EW: I'm not so sure. That reminds me of a chemistry class I took in high school (I had a big afro then). I was one of two black kids in class and our chemistry would always rag on us and act like we didn't belong there. Finally one day I told him off — I told him to leave his cross and hood at the door — and he kicked me out. The guidance counselor, an older white gentleman, told me he had known the teacher for years and had never seen him be racist. I was like, Dude, you're white. He's not going to say anything racist to you.


What's your take on the support some of Paula Deen's fans have shown her?


What has this situationwhat she said and the reactionproven about us as a country?

CE: It's put to the forefront society's concepts of race. People are protesting not the things she said — they just want her back on her show cooking biscuits. That shows their level of priorities. You can be, for the most part, a law-abiding citizen, a good neighbor, but you can still carry these deeply racist sentiments.

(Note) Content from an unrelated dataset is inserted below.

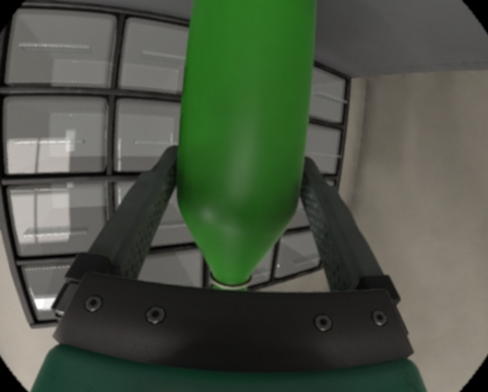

EW: Americans have historical amnesia. Slavery is a blood debt people want to forget about. People say things have changed but because of that nobody really wants to deal consciously with the weight of American history.

Let's put what she said in a different context. If she had said, "We're going to have a Holocaust-themed wedding, that's so charming," people would be like, What the hell are you talking about? But because we don't look at slavery in terms of the Holocaust — which it really was, on an exponential level — we as African Americans don't give our own history that weight that it deserves and mainstream American doesn't give that history the weight it deserves.

CE: Paula Deen has probably been saying stuff like this for a while, in corporate meetings and such, and no one has blinked an eye. If I were so much as to raise my voice people would start backing up, looking at the door, saying, Do we need to call security? If you grow up in a culture where you haven't had to self-censor, you become comfortable with saying the things she did. In her mind she hasn't done anything wrong because it hasn't been challenged historically.

Deen has tried to apologize for what she said but in the end doesn't take responsibility for it. If her apology was genuine — if she had owned up to what she said and admitted to being racist — could we accept her apology?

CE: She's obviously already been forgiven. That's what that groundswell of support behind her was.

EW: I don't think she's all of a sudden going to think she's equal to me or to Charles, and you can't forgive someone for thinking that they're better than you are.

CE: But when you start messing with people's livelihoods, I think she'll start challenging her beliefs.

EW: I don't think so. The one time she claimed to use the N-word was when she was being mugged 30 years ago. I guarantee you when she's at home with Bubba, she says her situation is what it is because of N-words. She's not blaming herself.